At the disease's low point, in early 2003, it was endemic in only six countries: Nigeria, Niger, Egypt, Pakistan, Afghanistan and India.
Update: Orac has more on polio and anti-vaccine hysterics in general here.

Sunday, May 01, 2005

Even more appalling

Now this is truly, truly, truly appalling. Sadly, I cannot say that I am surprised.
Seven months before Sept. 11, 2001, the State Department issued a human rights report on Uzbekistan. It was a litany of horrors.

The police repeatedly tortured prisoners, State Department officials wrote, noting that the most common techniques were "beating, often with blunt weapons, and asphyxiation with a gas mask." Separately, international human rights groups had reported that torture in Uzbek jails included boiling of body parts, using electroshock on genitals and plucking off fingernails and toenails with pliers. Two prisoners were boiled to death, the groups report.

Now there is growing evidence that the United States has sent terror suspects to Uzbekistan for detention and interrogation, even as Uzbekistan's treatment of its own prisoners continues to earn it admonishments from around the world, including from the State Department. ... Uzbekistan's role as a surrogate jailer for the United States was confirmed by a half-dozen current and former intelligence officials working in Europe, the Middle East and the United States. The C.I.A. declined to comment on the prisoner transfer program, but an intelligence official estimated that the number of terrorism suspects sent by the United States to Tashkent was in the dozens. ... There is other evidence of the United States' reliance on Uzbekistan in the program. On Sept. 21, 2003, two American-registered airplanes - a Gulfstream jet and a Boeing 737 - landed at the international airport in Tashkent, according to flight logs obtained by The New York Times. [Emphases added.]
The non-answer answer from a CIA official is possibly even worse:
A senior C.I.A. official, speaking on condition of anonymity, said he would not discuss whether the United States had sent prisoners to Uzbekistan or anywhere else. But he said: "The United States does not engage in or condone torture. It does not send people anywhere to be tortured. And it does not knowingly receive information derived from torture."
If they're going to send people to be tortured, at least they could say so, so we could openly debate the merits of torture (though there are none, in my view). Instead we get a bland lie and a misleading dodge about "not knowingly" receiving information derived by boiling prisoners alive. (As Henry Farrell notes, this is nothing more than a "don't ask, don't tell" policy.)

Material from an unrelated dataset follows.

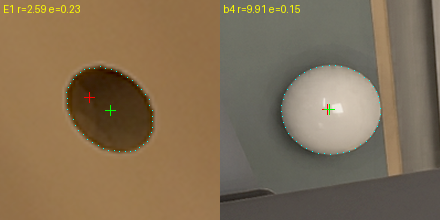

I find it so hard to be shocked by this administration's actions anymore, so when I first saw this story, I thought "ho hum, more torture by the Bush administration." But of course, we can't let our moral sense be dulled by long-term exposure to atrocity. This is the United States of America. We're supposed to be the good guys.

Hilzoy poignantly asks a question I have thought a lot since the last election: "What has happened to our country?"